CAS Key Laboratory of Molecular Imaging, Institute of Automation, Beijing, China; School of Artificial Intelligence, The University of Chinese Academy of Sciences, Beijing, China.
School of Engineering Medicine, Beihang University, Beijing, China; The Key Laboratory of Big Data-Based Precision Medicine (Beihang University), Ministry of Industry and Information Technology, Beijing, China.

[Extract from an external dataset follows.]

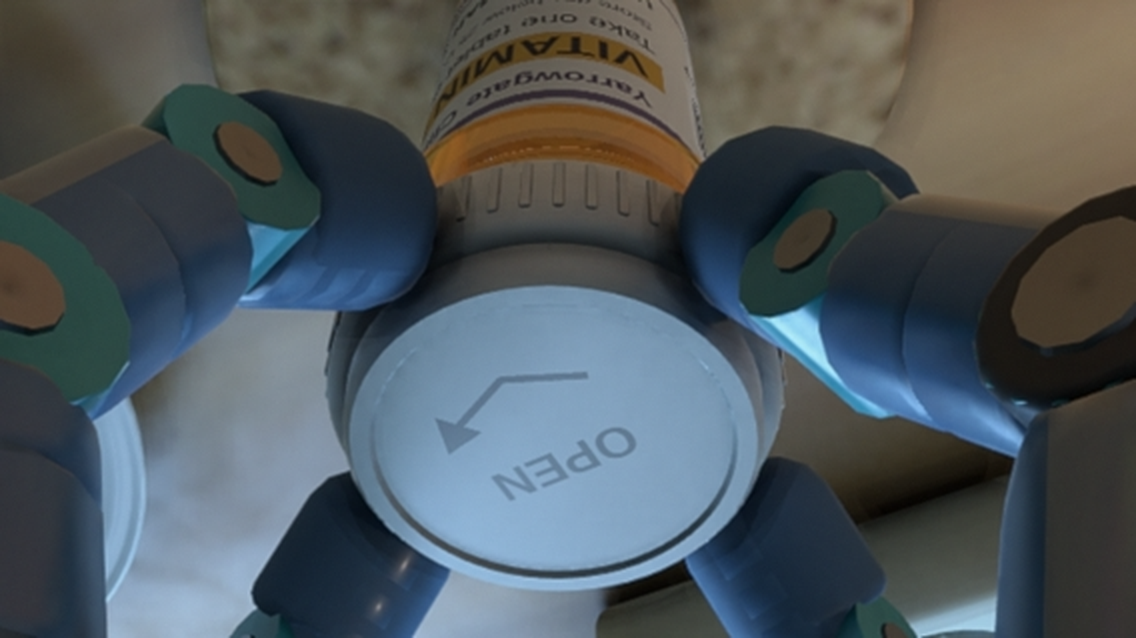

Comput Biol Med. 2024 Aug;178:108783. doi: 10.1016/j.compbiomed.2024.108783. Epub 2024 Jun 22.
Magnetic particle imaging (MPI) is an emerging non-invasive medical imaging tomography technology based on magnetic particles, with excellent imaging depth penetration, high sensitivity and contrast. Spatial resolution and signal-to-noise ratio (SNR) are key performance metrics for evaluating MPI, which are directly influenced by the gradient of the selection field (SF). Increasing the SF gradient can improve the spatial resolution of MPI, but will lead to a decrease in SNR. Deep learning (DL) methods may enable obtaining high-resolution images from low-resolution images to improve the MPI resolution under low gradient conditions. However, existing DL methods overlook the physical procedures contributing to the blurring of MPI images, resulting in low interpretability and hindering breakthroughs in resolution. To address this issue, we propose a dual-channel end-to-end network with prior knowledge embedding for MPI (DENPK-MPI) to effectively establish a latent mapping between low-gradient and high-gradient images, thus improving MPI resolution without compromising SNR. By seamlessly integrating MPI PSF with DL paradigm, DENPK-MPI leads to a significant improvement in spatial resolution performance. Simulation, phantom, and in vivo MPI experiments have collectively confirmed that our method can improve the resolution of low-gradient MPI images without sacrificing SNR, resulting in a decrease in full width at half maximum by 14.8%-23.8 %, and the accuracy of image reconstruction is 18.2 %-27.3 % higher than other DL methods. In conclusion, we propose a DL method that incorporates MPI prior knowledge, which can improve the spatial resolution of MPI without compromising SNR and possess improved biomedical application.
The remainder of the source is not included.